It’s that time of the year when many well-respected financial commentators offer their outlooks for the coming year. While this crystal ball gazing is always entertaining, it becomes even more so a year later.
If you think back a year, you will recall that the politicians in Washington were in the grip of one of their “fiscal cliff” stand-offs. The theatre of brinksmanship kept everyone guessing until a last-minute resolution.
For some, the excitement was just too much. The publication Financial News told its readers that “political storm clouds loom over the global economy”. The Economist magazine predicted for 2013 that “it is hard to believe this will be a bumper year for returns”.
The skepticism was universal. The Australian Financial Review quoted analysts as saying the prospect of rising bond yields and slowing profit growth did not augur well for a repeat of the positive performance of share markets seen in 2012.
It’s easy to see why many investors might have taken fright at the developments around the turn of the year and reduced their exposures to shares because of what the commentators were saying.
That would have been a shame because as of early December 2013, many global equity markets were notching up record-breaking years. In local currency terms, the US S&P-500 total return index was up by just under 29% at time of writing, on track for its biggest annual gain in more than a decade.
In Japan, the Nikkei 225 total return index was 53% higher as of early December, heading for its best yearly gain since 1972. In the UK, the FTSE 100 total return index was still nearly 15% higher for the year by December. These changes are in local currency terms.
Even in Australia, where an end to the mining boom and a strong local currency have triggered an economic slowdown, the local market as measured by the S&P/ASX 200 accumulation index was still up 15% by December, having hit 5-year highs in September.
As the year comes to an end again, there are still plenty of gloomy stories to fill the newspapers – including ongoing speculation of what happens when the US Federal Reserve begins tapering its monetary stimulus program.

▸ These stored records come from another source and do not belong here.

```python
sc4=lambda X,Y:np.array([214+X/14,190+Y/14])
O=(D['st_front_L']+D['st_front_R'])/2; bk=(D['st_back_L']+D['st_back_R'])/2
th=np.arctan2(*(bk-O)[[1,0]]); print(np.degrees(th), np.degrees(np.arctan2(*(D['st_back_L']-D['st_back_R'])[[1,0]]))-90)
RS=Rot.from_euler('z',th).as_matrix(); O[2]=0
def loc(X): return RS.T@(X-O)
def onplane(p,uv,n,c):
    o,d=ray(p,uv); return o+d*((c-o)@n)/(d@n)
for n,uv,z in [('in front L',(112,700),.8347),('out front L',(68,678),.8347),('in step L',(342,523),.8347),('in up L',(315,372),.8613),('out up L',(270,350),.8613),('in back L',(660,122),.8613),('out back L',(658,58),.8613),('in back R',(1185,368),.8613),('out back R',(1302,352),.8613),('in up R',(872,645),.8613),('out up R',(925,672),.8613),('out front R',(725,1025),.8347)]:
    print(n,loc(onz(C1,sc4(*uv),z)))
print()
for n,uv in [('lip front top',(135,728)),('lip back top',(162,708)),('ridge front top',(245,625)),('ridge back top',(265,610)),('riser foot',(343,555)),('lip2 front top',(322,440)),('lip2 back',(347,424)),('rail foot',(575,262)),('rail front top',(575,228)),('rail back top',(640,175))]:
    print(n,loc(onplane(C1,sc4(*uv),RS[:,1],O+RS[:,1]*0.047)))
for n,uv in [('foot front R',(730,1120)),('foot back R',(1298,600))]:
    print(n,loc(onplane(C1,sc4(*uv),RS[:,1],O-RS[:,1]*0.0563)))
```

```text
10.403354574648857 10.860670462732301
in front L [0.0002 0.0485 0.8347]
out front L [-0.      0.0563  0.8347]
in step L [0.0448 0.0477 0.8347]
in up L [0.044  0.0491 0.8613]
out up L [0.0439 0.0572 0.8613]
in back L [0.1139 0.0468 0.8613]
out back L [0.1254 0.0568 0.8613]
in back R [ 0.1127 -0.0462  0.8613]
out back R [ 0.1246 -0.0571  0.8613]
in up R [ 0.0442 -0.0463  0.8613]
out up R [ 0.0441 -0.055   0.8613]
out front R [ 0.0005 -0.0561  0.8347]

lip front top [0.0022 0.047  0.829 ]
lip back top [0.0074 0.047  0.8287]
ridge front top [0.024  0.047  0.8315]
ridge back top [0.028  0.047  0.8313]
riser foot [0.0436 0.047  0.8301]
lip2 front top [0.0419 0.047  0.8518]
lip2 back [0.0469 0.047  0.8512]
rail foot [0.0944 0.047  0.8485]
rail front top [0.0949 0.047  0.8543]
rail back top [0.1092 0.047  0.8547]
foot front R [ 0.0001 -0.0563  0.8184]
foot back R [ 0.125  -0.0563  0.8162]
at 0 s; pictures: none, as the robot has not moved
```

This isn’t to say these stories are necessarily incorrect. Most of them accurately reflect the sentiment prevailing at the time they were written and the uncertainty about the future.
But as an individual investor, there is not much you can do about that. These expectations and uncertainties are already built into the market. Investing is about what happens next. We don’t know what happens next. That’s why we diversify.
And think about this. If any of the gurus who regularly offer their predications really had a crystal clear view of the future, why would they bother sharing it with the world?
It makes more sense to focus on what’s in your own control – and that’s your overall financial strategy which is designed to save you tax, deliver sound risk-adjusted returns, and build you wealth over time.
And if you don’t have a financial strategy, maybe you could treat yourself to one in the new year.
In the meantime, many happy returns!